Several years ago I was in a serious car accident. On my way home from work, over the Christmas break, I was "t-boned" at an intersection by a homeless person driving a '70s Monte Carlo at high speed. The other driver didn't have insurance, naturally, so the cost of repairing my car fell to my policy.
My Honda Accord was deemed worth about $12K, and the Allstate-preferred repair shop estimated $8K in repairs, so Allstate authorized the repair work. About 2 weeks later, when the car was supposed to be finished, I learned that it wasn't done yet and that the shop had found "hidden damage" so they were waiting for Allstate to authorize an additional $3K in repair work. It was authorized, and two weeks after that, I picked up the car and discovered, to my shock, that the total repair bill was now $14K.
I called my Allstate agent, Dave Gragnola of Cupertino, California. I learned that repair shops are allowed to amend their bill, and greatly exceed their estimate, with impunity. Even when, as in this case, the estimate was so wrong as to be nearly 50% of the final cost.

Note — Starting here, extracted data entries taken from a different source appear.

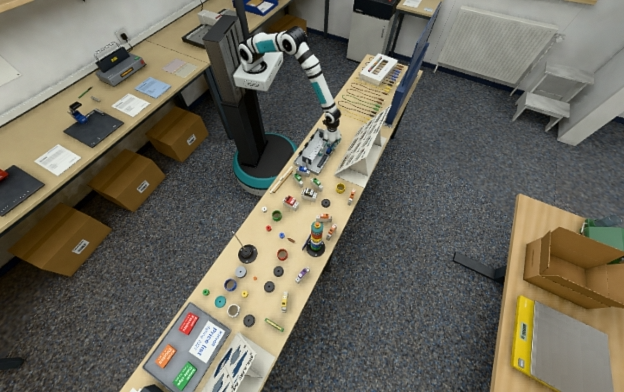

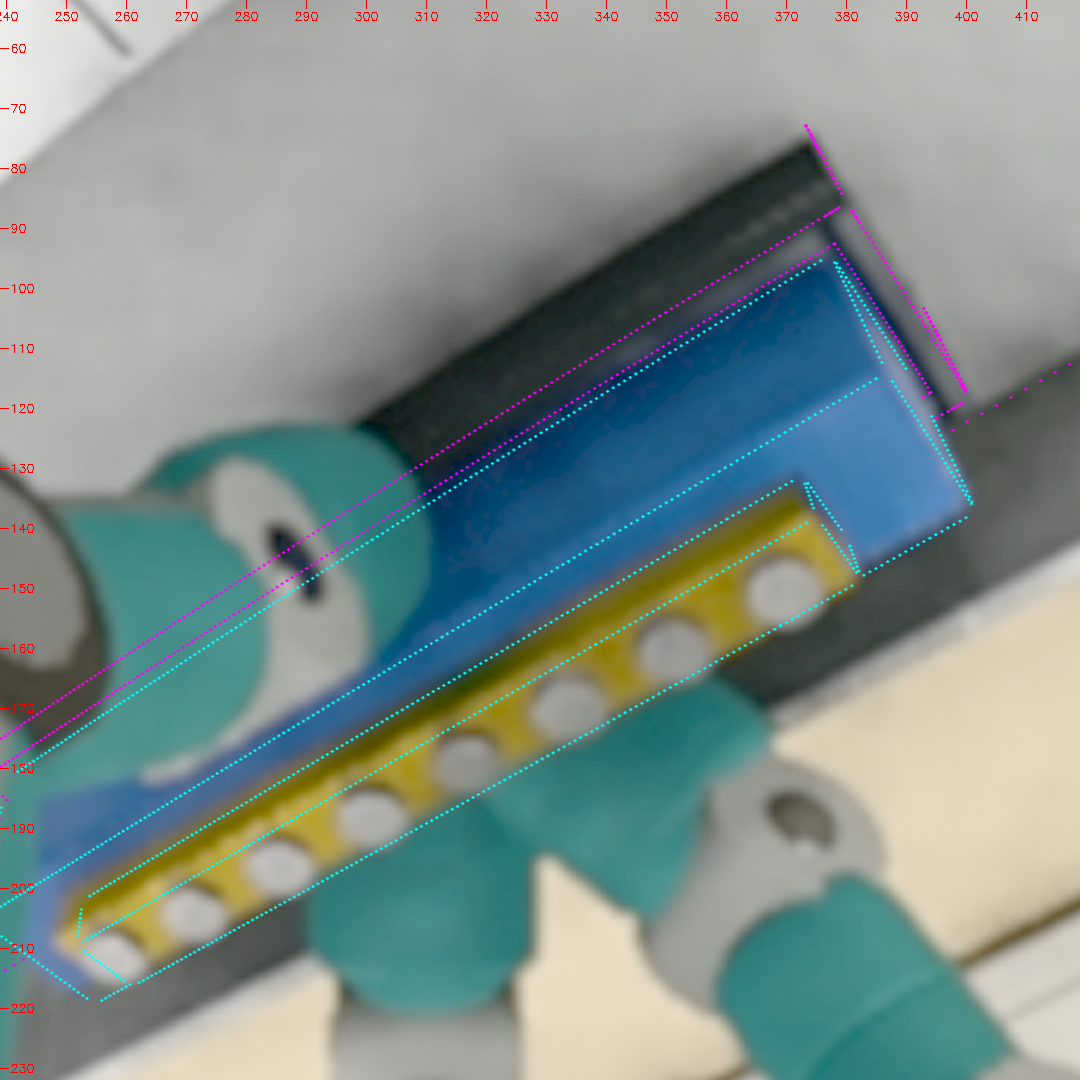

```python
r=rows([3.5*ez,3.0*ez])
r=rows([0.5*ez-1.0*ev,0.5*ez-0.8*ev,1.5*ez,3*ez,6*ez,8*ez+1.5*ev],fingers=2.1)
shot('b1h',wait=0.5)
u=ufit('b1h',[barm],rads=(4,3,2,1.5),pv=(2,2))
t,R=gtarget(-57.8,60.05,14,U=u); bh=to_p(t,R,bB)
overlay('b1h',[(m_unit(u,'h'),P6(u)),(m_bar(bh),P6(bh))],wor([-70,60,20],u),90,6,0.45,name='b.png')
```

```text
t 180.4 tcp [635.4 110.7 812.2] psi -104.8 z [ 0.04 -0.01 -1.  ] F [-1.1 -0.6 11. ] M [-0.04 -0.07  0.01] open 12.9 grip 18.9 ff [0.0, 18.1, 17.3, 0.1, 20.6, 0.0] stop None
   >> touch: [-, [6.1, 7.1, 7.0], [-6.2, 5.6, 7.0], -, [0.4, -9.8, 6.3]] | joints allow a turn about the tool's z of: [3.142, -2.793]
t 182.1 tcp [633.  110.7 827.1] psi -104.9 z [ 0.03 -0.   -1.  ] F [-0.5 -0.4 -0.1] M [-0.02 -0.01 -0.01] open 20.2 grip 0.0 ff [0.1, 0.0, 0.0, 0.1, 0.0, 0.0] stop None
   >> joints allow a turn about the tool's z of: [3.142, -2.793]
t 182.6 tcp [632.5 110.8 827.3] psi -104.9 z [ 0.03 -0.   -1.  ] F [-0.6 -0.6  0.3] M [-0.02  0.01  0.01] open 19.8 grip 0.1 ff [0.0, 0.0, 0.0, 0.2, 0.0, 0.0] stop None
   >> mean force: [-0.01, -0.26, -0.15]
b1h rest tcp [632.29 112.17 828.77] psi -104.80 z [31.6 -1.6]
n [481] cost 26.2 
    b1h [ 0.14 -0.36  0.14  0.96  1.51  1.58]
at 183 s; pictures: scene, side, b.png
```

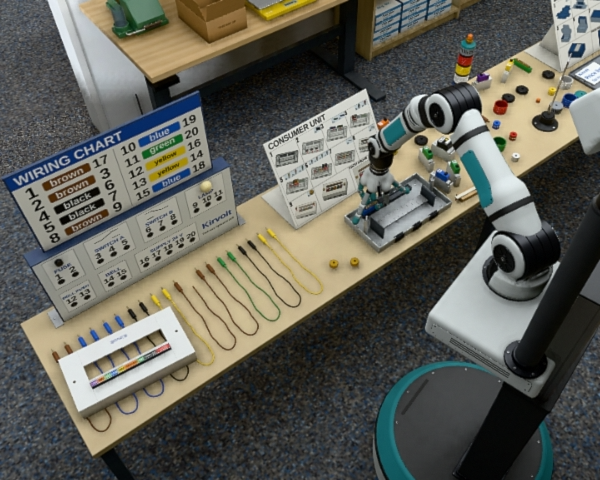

I explained to my agent that, in my view, the repair shop was running a scam . Clearly, my car should have been totaled, as the cost to repair the damage exceeded the value of the car. But by submitting a low estimate the shop ensured that the repair would be approved. The result was a job that took weeks longer than expected, and left me with a car that was so heavily repaired it was never the same again, and could be sold for only a fraction of its former value. Both I, and Allstate, were ripped off, in my opinion.
All these years later I remember Gragnola's response, said with the lilt of a shrug: "What do you want me to do about it?"
Two weeks later I ended my 12 year relationship with Allstate. Eventually, with the Honda suffering from poor handling and persistent electrical problems, I traded it in for a Nissan. The dealer who assessed the Honda's trade-in value remarked that more than half of the car had been rebuilt and that "somebody spent a fortune fixing that thing." Indeed.